The US Department of Labor reported on Wednesday that the number of applicants for unemployment benefits last week fell to the lowest level in more than 52 years.
The total number of new applications is 199,000, a number that has not been seen since November 15, 1969, when the total number of claims was 197,000. The report easily exceeded the 260,000 points expected by Dow Jones, which was much lower than the 270,000 points of the previous week.
The Ministry of Labor did not point out any particular factors that led to the shocking decline, which may provide an important signal that the job market has been working hard to recover since the Covid-19 shock in March 2020.
The decline seems to be at least partly due to seasonal adjustments. The total number of unadjusted claims is 258,622, which is actually an increase of 7.6% from the previous week.
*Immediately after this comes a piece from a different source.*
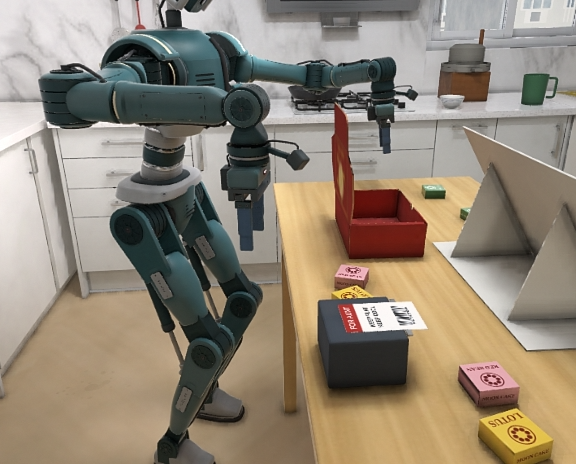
In other economic reports on Wednesday morning, GDP growth in the second quarter was slightly revised up to 2.1%, but it was lower than the expected 2.2%. In addition, durable goods orders fell by 0.5%, which was lower than expected growth of 0.2%.
As the number of weekly unemployment claims fell, the number of consecutive unemployment claims fell by 60,000 to 2.05 million. This is a new low during the pandemic and a strong signal that the labor market is clearly tightening.
According to data as of November 6, the number of people receiving benefits under all plans has fallen sharply, dropping by 752,390 people to 2.43 million.
The data comes as inflation in the United States is soaring at the fastest rate in 30 years. As manufacturers and service providers meet the ever-increasing demand, port and supply chain blockages are the main factors leading to price increases.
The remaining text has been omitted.